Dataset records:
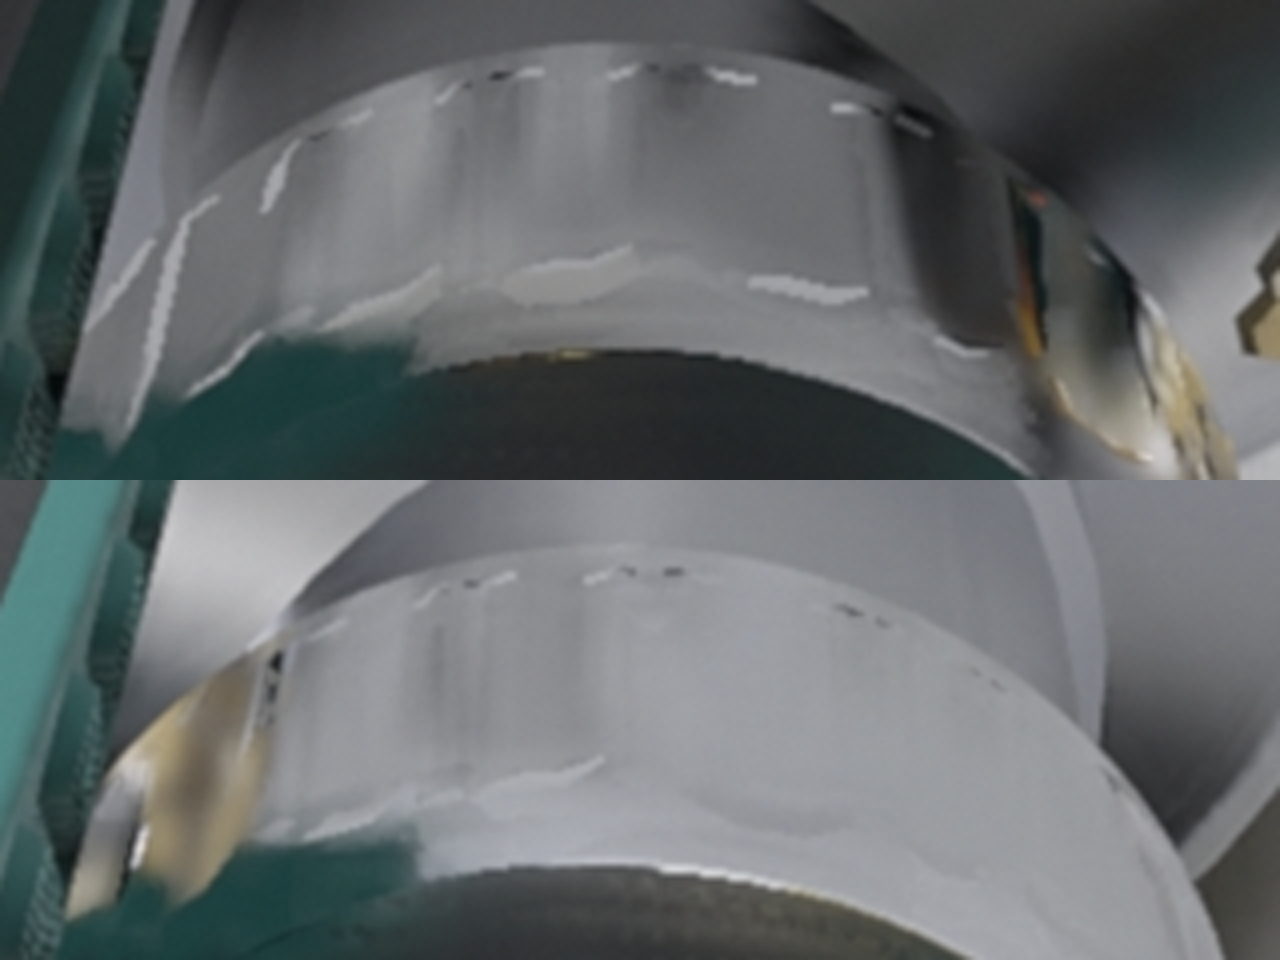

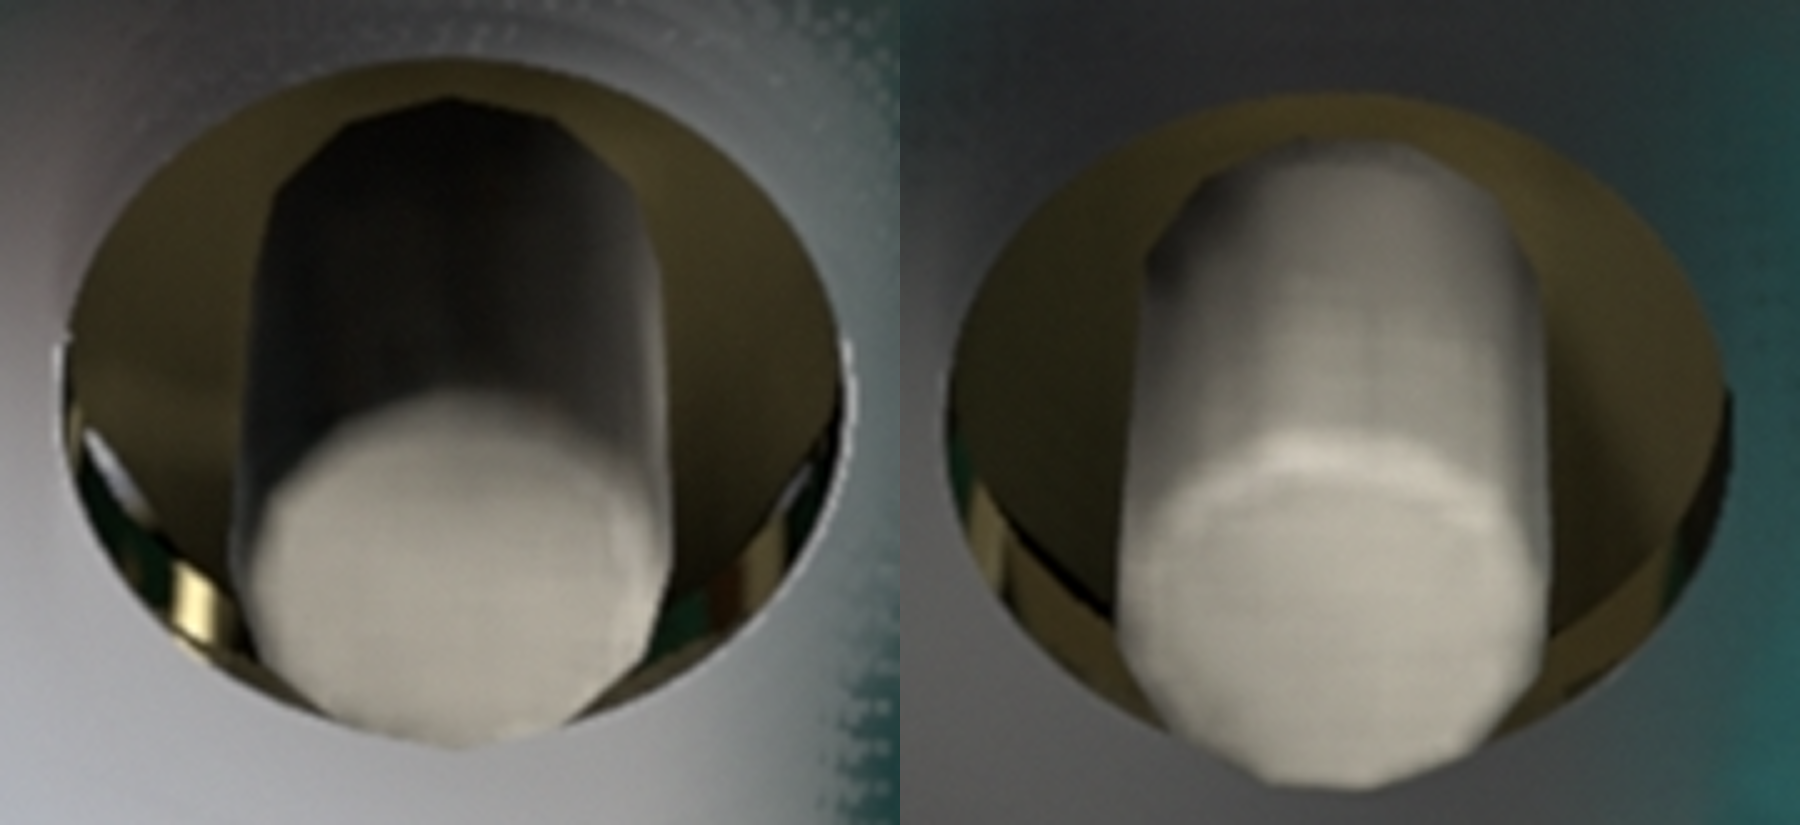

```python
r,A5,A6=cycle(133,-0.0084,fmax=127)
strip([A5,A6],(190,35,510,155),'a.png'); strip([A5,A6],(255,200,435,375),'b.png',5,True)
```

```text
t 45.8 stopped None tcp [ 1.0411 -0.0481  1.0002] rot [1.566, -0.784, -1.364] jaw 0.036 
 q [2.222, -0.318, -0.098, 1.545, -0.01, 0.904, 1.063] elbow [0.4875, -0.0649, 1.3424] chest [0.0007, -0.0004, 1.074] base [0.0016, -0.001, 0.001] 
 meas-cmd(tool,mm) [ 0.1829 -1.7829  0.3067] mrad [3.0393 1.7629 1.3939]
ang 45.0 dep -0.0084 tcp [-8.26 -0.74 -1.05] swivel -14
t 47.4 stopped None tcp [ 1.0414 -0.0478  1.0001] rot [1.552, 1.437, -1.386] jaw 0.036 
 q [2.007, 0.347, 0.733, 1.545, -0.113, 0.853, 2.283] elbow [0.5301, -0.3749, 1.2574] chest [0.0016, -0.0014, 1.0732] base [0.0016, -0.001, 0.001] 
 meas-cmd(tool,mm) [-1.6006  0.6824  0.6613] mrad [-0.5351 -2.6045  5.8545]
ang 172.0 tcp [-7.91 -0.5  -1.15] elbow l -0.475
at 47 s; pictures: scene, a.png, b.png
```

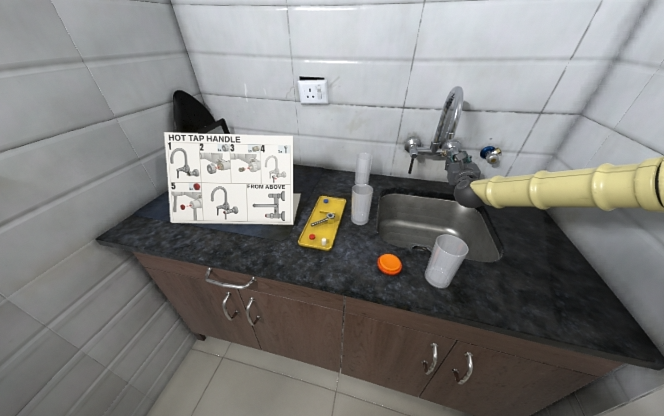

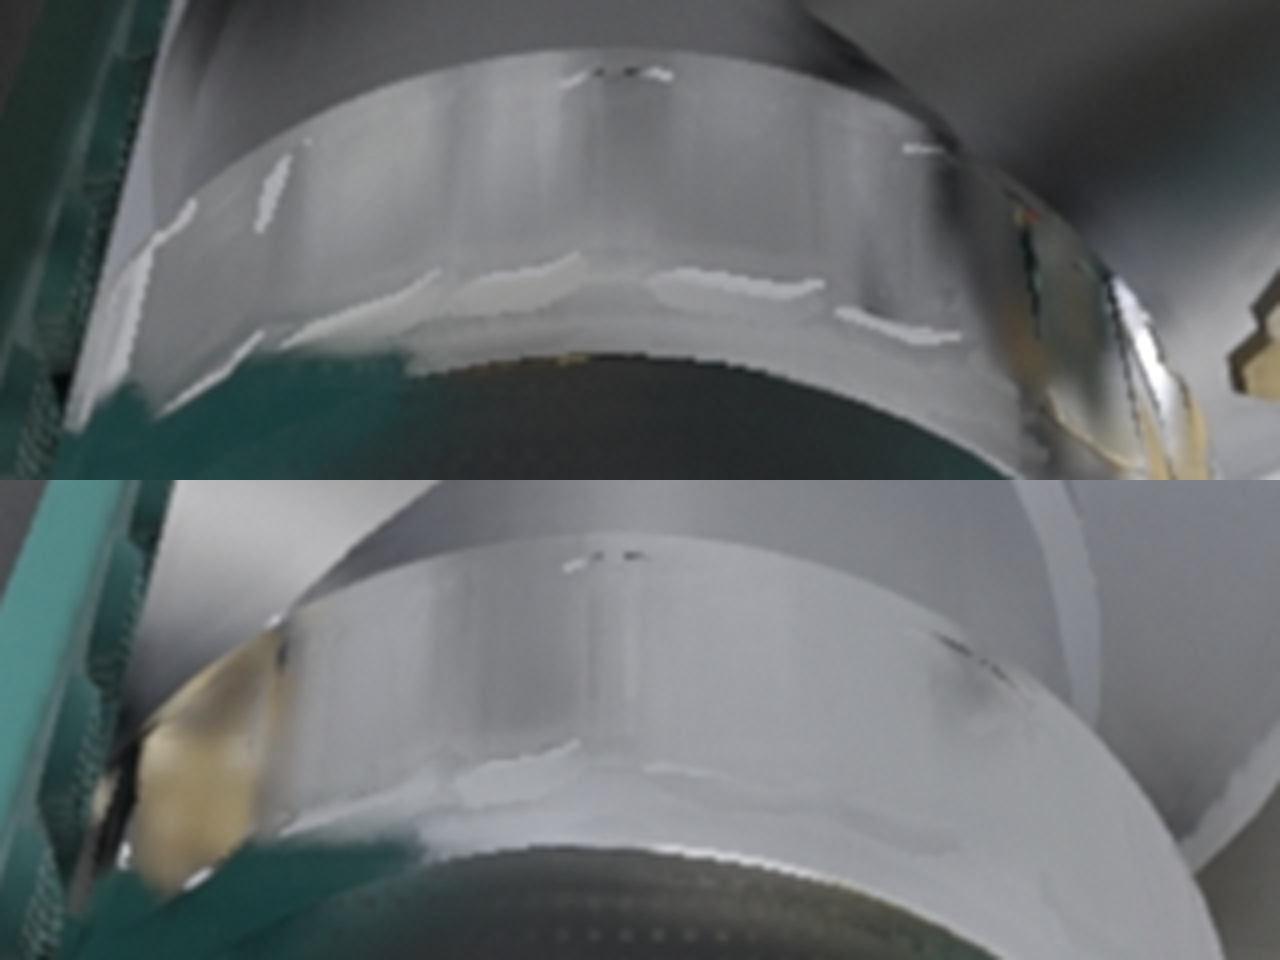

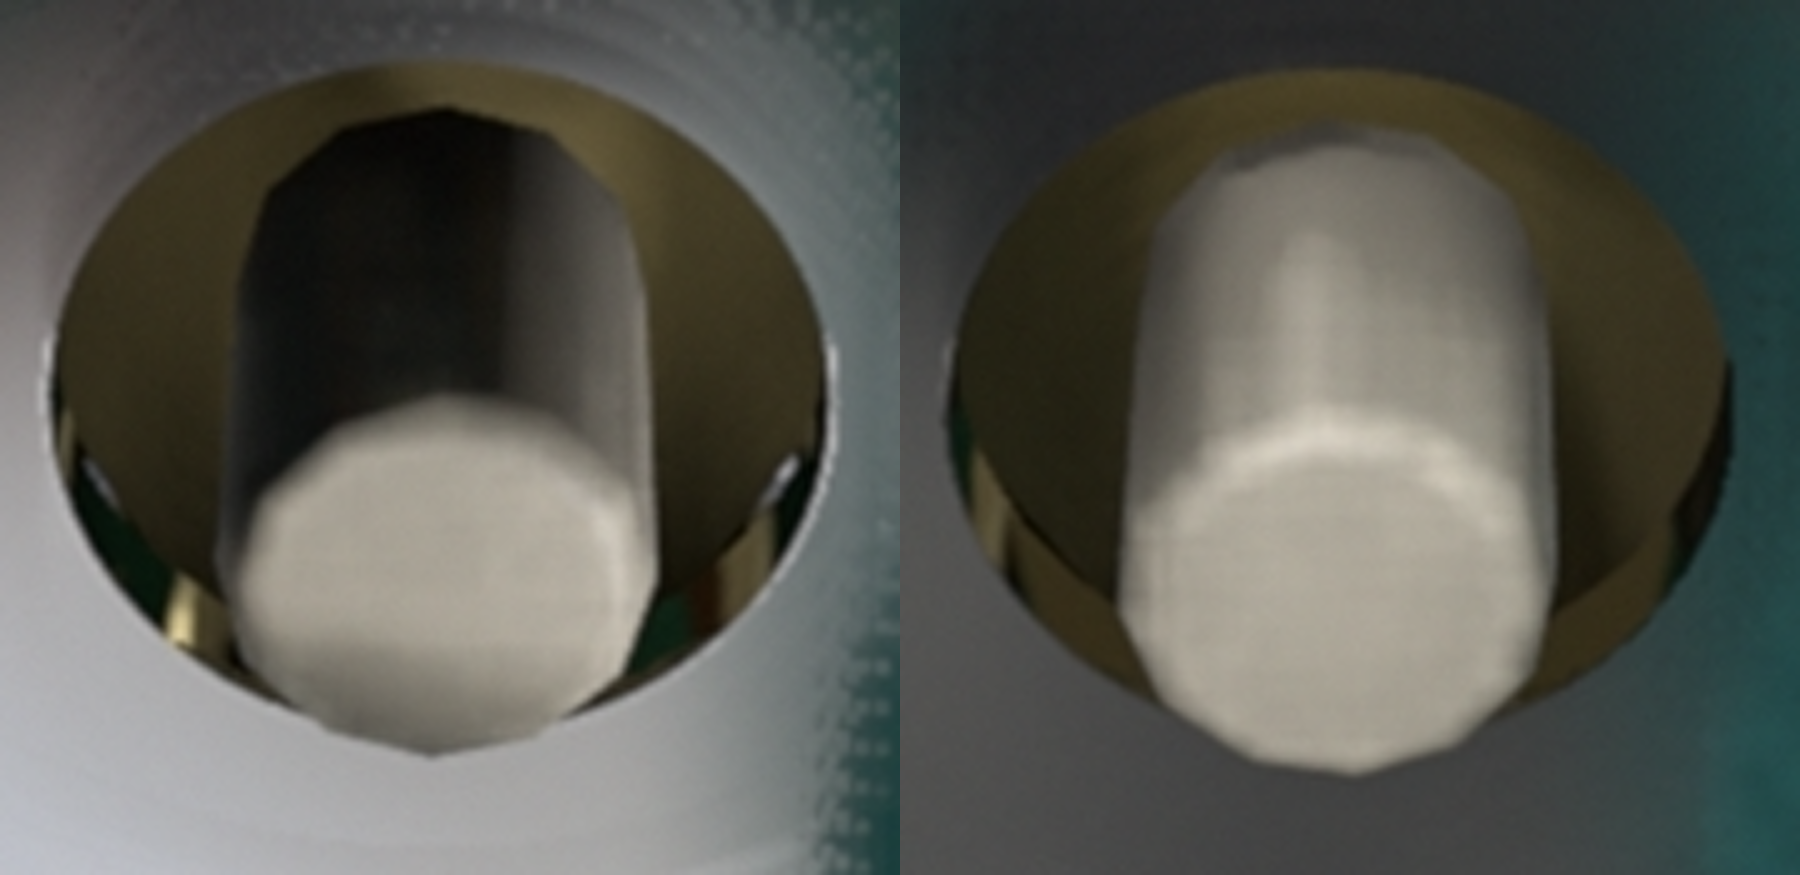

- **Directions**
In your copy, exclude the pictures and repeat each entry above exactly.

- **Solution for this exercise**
```python
r,A5,A6=cycle(133,-0.0084,fmax=127)
strip([A5,A6],(190,35,510,155),'a.png'); strip([A5,A6],(255,200,435,375),'b.png',5,True)
```

```text
t 45.8 stopped None tcp [ 1.0411 -0.0481  1.0002] rot [1.566, -0.784, -1.364] jaw 0.036 
 q [2.222, -0.318, -0.098, 1.545, -0.01, 0.904, 1.063] elbow [0.4875, -0.0649, 1.3424] chest [0.0007, -0.0004, 1.074] base [0.0016, -0.001, 0.001] 
 meas-cmd(tool,mm) [ 0.1829 -1.7829  0.3067] mrad [3.0393 1.7629 1.3939]
ang 45.0 dep -0.0084 tcp [-8.26 -0.74 -1.05] swivel -14
t 47.4 stopped None tcp [ 1.0414 -0.0478  1.0001] rot [1.552, 1.437, -1.386] jaw 0.036 
 q [2.007, 0.347, 0.733, 1.545, -0.113, 0.853, 2.283] elbow [0.5301, -0.3749, 1.2574] chest [0.0016, -0.0014, 1.0732] base [0.0016, -0.001, 0.001] 
 meas-cmd(tool,mm) [-1.6006  0.6824  0.6613] mrad [-0.5351 -2.6045  5.8545]
ang 172.0 tcp [-7.91 -0.5  -1.15] elbow l -0.475
at 47 s; pictures: scene, a.png, b.png
```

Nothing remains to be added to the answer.